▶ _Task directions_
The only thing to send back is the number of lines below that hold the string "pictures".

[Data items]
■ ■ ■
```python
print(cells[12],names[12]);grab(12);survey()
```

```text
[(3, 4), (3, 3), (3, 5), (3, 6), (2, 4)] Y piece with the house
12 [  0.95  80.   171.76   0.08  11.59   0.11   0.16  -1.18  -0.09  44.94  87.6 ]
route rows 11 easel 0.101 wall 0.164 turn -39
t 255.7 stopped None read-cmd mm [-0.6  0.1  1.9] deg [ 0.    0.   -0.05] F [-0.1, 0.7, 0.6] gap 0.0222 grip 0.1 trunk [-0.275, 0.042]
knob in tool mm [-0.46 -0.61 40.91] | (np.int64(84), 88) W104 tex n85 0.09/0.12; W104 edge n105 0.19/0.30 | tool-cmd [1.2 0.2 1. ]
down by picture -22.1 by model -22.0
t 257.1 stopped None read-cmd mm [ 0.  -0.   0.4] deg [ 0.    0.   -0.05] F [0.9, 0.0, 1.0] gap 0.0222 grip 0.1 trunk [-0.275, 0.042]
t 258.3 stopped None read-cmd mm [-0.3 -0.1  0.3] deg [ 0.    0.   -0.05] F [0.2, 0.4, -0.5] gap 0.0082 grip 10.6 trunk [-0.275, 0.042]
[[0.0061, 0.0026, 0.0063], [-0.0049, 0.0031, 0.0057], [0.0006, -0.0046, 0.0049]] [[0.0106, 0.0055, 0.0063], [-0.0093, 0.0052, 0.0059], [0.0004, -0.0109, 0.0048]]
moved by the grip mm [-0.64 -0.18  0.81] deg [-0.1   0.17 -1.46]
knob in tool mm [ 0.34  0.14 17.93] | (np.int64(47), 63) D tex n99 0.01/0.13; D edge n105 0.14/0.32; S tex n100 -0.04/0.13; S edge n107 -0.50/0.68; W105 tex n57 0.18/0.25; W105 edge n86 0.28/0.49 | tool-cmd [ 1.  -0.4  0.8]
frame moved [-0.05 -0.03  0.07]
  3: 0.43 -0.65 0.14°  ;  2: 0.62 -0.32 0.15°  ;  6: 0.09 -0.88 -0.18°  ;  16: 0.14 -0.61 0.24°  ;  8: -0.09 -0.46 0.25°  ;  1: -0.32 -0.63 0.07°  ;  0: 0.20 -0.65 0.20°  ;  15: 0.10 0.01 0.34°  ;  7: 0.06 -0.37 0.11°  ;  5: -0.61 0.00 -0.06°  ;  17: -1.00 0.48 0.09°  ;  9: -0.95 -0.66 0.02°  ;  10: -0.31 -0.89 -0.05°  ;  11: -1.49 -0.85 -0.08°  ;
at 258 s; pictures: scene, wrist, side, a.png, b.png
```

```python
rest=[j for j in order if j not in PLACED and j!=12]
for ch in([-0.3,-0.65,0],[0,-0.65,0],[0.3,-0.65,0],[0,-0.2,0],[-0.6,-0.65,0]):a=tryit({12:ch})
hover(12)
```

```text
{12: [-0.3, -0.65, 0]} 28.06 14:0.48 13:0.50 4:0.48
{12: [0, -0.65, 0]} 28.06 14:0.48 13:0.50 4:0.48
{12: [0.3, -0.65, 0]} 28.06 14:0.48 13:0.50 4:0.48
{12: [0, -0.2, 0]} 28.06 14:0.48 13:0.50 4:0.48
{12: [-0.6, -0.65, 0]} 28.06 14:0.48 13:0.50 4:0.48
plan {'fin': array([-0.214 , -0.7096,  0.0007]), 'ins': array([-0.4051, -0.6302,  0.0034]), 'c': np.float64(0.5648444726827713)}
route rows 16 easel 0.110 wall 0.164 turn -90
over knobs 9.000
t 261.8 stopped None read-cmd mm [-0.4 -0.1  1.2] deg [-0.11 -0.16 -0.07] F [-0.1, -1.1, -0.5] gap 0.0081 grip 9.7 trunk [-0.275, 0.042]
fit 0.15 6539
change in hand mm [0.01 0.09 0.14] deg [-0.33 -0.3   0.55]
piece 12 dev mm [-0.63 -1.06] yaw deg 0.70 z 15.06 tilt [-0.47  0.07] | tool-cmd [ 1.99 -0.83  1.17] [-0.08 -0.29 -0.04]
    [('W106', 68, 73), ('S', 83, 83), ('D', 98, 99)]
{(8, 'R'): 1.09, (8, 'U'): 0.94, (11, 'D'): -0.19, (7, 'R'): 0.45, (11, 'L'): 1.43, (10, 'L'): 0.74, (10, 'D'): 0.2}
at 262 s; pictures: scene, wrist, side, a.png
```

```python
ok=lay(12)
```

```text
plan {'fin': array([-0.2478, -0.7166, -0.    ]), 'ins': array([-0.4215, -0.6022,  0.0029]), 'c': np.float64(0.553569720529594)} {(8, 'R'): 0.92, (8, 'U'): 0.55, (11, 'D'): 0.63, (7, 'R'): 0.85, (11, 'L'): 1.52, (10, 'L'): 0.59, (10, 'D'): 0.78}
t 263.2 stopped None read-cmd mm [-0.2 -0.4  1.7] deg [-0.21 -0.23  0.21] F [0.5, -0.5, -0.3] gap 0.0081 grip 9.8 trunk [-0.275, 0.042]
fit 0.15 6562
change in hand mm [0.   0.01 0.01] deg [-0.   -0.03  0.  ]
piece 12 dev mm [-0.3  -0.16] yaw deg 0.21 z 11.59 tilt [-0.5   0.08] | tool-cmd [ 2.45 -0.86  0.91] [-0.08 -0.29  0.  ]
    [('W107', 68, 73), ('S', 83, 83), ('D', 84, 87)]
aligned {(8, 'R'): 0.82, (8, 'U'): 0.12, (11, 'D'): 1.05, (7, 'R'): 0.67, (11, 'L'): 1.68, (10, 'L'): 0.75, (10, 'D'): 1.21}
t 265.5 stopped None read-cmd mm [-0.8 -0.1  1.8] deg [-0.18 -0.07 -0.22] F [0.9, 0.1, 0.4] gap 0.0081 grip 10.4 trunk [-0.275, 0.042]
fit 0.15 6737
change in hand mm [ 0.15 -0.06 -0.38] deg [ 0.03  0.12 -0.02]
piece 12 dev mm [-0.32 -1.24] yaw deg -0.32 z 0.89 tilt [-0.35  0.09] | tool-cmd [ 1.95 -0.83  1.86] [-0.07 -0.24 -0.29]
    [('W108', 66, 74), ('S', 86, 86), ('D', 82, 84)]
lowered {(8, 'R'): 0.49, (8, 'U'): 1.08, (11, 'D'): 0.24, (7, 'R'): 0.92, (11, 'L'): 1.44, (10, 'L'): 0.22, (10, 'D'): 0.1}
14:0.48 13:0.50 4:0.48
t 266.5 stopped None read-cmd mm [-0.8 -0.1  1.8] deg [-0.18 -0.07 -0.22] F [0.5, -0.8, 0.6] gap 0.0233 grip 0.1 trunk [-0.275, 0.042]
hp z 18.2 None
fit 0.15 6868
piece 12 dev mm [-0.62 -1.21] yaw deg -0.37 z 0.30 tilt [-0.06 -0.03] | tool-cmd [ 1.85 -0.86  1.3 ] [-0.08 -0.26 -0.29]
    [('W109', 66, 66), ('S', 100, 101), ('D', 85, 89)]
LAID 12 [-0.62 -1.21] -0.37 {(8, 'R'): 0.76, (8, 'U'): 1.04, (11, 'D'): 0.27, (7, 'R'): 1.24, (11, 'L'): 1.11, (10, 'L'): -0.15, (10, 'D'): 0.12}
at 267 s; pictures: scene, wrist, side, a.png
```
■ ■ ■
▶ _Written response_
3